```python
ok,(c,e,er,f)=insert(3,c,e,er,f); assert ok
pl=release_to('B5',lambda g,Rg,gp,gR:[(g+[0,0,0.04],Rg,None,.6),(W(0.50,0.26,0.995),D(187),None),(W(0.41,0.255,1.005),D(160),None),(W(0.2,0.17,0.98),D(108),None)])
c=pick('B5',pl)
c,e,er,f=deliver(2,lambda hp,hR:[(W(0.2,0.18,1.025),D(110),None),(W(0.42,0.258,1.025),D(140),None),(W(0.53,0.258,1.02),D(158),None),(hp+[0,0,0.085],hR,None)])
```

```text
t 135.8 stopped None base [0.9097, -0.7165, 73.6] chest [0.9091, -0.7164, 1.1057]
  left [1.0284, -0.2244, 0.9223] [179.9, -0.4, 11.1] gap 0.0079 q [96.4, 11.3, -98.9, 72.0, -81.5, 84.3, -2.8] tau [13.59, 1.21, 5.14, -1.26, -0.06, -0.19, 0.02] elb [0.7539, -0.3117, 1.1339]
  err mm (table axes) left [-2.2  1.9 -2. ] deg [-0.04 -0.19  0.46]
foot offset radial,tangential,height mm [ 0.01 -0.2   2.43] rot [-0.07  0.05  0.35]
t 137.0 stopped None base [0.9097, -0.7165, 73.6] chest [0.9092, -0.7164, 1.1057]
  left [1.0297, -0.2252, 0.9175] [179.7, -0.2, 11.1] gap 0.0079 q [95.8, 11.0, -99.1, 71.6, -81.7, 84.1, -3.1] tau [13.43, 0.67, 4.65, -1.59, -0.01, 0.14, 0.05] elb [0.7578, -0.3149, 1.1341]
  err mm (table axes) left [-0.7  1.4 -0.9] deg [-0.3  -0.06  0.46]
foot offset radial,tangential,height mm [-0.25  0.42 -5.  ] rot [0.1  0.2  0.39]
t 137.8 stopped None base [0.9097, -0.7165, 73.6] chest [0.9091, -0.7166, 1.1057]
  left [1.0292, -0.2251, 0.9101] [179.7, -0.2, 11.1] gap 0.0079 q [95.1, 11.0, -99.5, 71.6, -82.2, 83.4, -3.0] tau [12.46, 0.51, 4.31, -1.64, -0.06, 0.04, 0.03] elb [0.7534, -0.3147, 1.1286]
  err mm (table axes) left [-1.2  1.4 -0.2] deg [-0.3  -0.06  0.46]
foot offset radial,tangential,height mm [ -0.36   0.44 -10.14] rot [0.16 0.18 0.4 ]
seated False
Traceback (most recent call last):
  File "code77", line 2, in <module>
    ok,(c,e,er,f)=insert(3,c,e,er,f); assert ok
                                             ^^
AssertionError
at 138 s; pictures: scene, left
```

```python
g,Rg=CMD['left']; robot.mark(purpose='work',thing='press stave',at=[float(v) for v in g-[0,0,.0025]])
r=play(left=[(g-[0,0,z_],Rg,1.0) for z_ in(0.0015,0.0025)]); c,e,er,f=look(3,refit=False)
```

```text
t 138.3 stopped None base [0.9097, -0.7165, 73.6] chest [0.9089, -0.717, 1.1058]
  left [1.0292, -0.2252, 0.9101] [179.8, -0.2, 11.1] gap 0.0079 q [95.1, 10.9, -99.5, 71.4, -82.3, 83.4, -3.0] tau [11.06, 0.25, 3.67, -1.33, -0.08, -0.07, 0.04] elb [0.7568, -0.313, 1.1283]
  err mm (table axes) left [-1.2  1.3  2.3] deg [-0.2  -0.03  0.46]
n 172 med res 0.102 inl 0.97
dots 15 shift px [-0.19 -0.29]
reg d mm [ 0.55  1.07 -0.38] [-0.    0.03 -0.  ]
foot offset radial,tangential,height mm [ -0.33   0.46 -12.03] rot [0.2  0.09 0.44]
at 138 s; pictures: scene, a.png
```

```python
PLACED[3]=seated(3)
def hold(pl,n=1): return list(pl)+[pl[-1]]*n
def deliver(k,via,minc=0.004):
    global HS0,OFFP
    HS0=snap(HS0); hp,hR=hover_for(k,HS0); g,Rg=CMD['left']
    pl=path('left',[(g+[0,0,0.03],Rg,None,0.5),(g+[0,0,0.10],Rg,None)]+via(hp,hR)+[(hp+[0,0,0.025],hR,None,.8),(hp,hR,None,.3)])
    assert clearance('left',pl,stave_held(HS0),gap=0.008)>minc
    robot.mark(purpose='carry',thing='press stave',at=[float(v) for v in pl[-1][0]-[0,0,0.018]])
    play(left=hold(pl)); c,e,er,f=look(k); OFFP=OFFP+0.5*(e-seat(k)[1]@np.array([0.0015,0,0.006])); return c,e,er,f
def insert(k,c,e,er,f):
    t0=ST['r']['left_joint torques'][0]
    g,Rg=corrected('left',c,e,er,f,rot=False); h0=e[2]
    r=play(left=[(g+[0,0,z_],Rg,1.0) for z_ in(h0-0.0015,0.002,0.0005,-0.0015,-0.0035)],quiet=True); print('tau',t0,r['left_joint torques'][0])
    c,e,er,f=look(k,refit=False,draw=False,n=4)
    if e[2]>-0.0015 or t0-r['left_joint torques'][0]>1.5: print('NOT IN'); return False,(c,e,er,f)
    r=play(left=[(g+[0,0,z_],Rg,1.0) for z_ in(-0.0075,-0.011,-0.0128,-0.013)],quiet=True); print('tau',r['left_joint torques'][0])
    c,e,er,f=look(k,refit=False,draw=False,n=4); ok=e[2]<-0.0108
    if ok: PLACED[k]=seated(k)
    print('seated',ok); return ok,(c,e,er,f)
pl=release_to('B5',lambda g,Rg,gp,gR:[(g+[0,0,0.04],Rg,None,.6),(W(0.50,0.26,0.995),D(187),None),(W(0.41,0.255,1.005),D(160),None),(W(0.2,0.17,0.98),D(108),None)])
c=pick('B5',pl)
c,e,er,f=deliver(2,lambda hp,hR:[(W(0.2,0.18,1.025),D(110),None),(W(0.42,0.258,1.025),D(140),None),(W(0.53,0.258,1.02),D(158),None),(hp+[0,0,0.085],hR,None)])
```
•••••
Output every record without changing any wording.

```python
ok,(c,e,er,f)=insert(3,c,e,er,f); assert ok
pl=release_to('B5',lambda g,Rg,gp,gR:[(g+[0,0,0.04],Rg,None,.6),(W(0.50,0.26,0.995),D(187),None),(W(0.41,0.255,1.005),D(160),None),(W(0.2,0.17,0.98),D(108),None)])
c=pick('B5',pl)
c,e,er,f=deliver(2,lambda hp,hR:[(W(0.2,0.18,1.025),D(110),None),(W(0.42,0.258,1.025),D(140),None),(W(0.53,0.258,1.02),D(158),None),(hp+[0,0,0.085],hR,None)])
```

```text
t 135.8 stopped None base [0.9097, -0.7165, 73.6] chest [0.9091, -0.7164, 1.1057]
  left [1.0284, -0.2244, 0.9223] [179.9, -0.4, 11.1] gap 0.0079 q [96.4, 11.3, -98.9, 72.0, -81.5, 84.3, -2.8] tau [13.59, 1.21, 5.14, -1.26, -0.06, -0.19, 0.02] elb [0.7539, -0.3117, 1.1339]
  err mm (table axes) left [-2.2  1.9 -2. ] deg [-0.04 -0.19  0.46]
foot offset radial,tangential,height mm [ 0.01 -0.2   2.43] rot [-0.07  0.05  0.35]
t 137.0 stopped None base [0.9097, -0.7165, 73.6] chest [0.9092, -0.7164, 1.1057]
  left [1.0297, -0.2252, 0.9175] [179.7, -0.2, 11.1] gap 0.0079 q [95.8, 11.0, -99.1, 71.6, -81.7, 84.1, -3.1] tau [13.43, 0.67, 4.65, -1.59, -0.01, 0.14, 0.05] elb [0.7578, -0.3149, 1.1341]
  err mm (table axes) left [-0.7  1.4 -0.9] deg [-0.3  -0.06  0.46]
foot offset radial,tangential,height mm [-0.25  0.42 -5.  ] rot [0.1  0.2  0.39]
t 137.8 stopped None base [0.9097, -0.7165, 73.6] chest [0.9091, -0.7166, 1.1057]
  left [1.0292, -0.2251, 0.9101] [179.7, -0.2, 11.1] gap 0.0079 q [95.1, 11.0, -99.5, 71.6, -82.2, 83.4, -3.0] tau [12.46, 0.51, 4.31, -1.64, -0.06, 0.04, 0.03] elb [0.7534, -0.3147, 1.1286]
  err mm (table axes) left [-1.2  1.4 -0.2] deg [-0.3  -0.06  0.46]
foot offset radial,tangential,height mm [ -0.36   0.44 -10.14] rot [0.16 0.18 0.4 ]
seated False
Traceback (most recent call last):
  File "code77", line 2, in <module>
    ok,(c,e,er,f)=insert(3,c,e,er,f); assert ok
                                             ^^
AssertionError
at 138 s; pictures: scene, left
```

```python
g,Rg=CMD['left']; robot.mark(purpose='work',thing='press stave',at=[float(v) for v in g-[0,0,.0025]])
r=play(left=[(g-[0,0,z_],Rg,1.0) for z_ in(0.0015,0.0025)]); c,e,er,f=look(3,refit=False)
```

```text
t 138.3 stopped None base [0.9097, -0.7165, 73.6] chest [0.9089, -0.717, 1.1058]
  left [1.0292, -0.2252, 0.9101] [179.8, -0.2, 11.1] gap 0.0079 q [95.1, 10.9, -99.5, 71.4, -82.3, 83.4, -3.0] tau [11.06, 0.25, 3.67, -1.33, -0.08, -0.07, 0.04] elb [0.7568, -0.313, 1.1283]
  err mm (table axes) left [-1.2  1.3  2.3] deg [-0.2  -0.03  0.46]
n 172 med res 0.102 inl 0.97
dots 15 shift px [-0.19 -0.29]
reg d mm [ 0.55  1.07 -0.38] [-0.    0.03 -0.  ]
foot offset radial,tangential,height mm [ -0.33   0.46 -12.03] rot [0.2  0.09 0.44]
at 138 s; pictures: scene, a.png
```

```python
PLACED[3]=seated(3)
def hold(pl,n=1): return list(pl)+[pl[-1]]*n
def deliver(k,via,minc=0.004):
    global HS0,OFFP
    HS0=snap(HS0); hp,hR=hover_for(k,HS0); g,Rg=CMD['left']
    pl=path('left',[(g+[0,0,0.03],Rg,None,0.5),(g+[0,0,0.10],Rg,None)]+via(hp,hR)+[(hp+[0,0,0.025],hR,None,.8),(hp,hR,None,.3)])
    assert clearance('left',pl,stave_held(HS0),gap=0.008)>minc
    robot.mark(purpose='carry',thing='press stave',at=[float(v) for v in pl[-1][0]-[0,0,0.018]])
    play(left=hold(pl)); c,e,er,f=look(k); OFFP=OFFP+0.5*(e-seat(k)[1]@np.array([0.0015,0,0.006])); return c,e,er,f
def insert(k,c,e,er,f):
    t0=ST['r']['left_joint torques'][0]
    g,Rg=corrected('left',c,e,er,f,rot=False); h0=e[2]
    r=play(left=[(g+[0,0,z_],Rg,1.0) for z_ in(h0-0.0015,0.002,0.0005,-0.0015,-0.0035)],quiet=True); print('tau',t0,r['left_joint torques'][0])
    c,e,er,f=look(k,refit=False,draw=False,n=4)
    if e[2]>-0.0015 or t0-r['left_joint torques'][0]>1.5: print('NOT IN'); return False,(c,e,er,f)
    r=play(left=[(g+[0,0,z_],Rg,1.0) for z_ in(-0.0075,-0.011,-0.0128,-0.013)],quiet=True); print('tau',r['left_joint torques'][0])
    c,e,er,f=look(k,refit=False,draw=False,n=4); ok=e[2]<-0.0108
    if ok: PLACED[k]=seated(k)
    print('seated',ok); return ok,(c,e,er,f)
pl=release_to('B5',lambda g,Rg,gp,gR:[(g+[0,0,0.04],Rg,None,.6),(W(0.50,0.26,0.995),D(187),None),(W(0.41,0.255,1.005),D(160),None),(W(0.2,0.17,0.98),D(108),None)])
c=pick('B5',pl)
c,e,er,f=deliver(2,lambda hp,hR:[(W(0.2,0.18,1.025),D(110),None),(W(0.42,0.258,1.025),D(140),None),(W(0.53,0.258,1.02),D(158),None),(hp+[0,0,0.085],hR,None)])
```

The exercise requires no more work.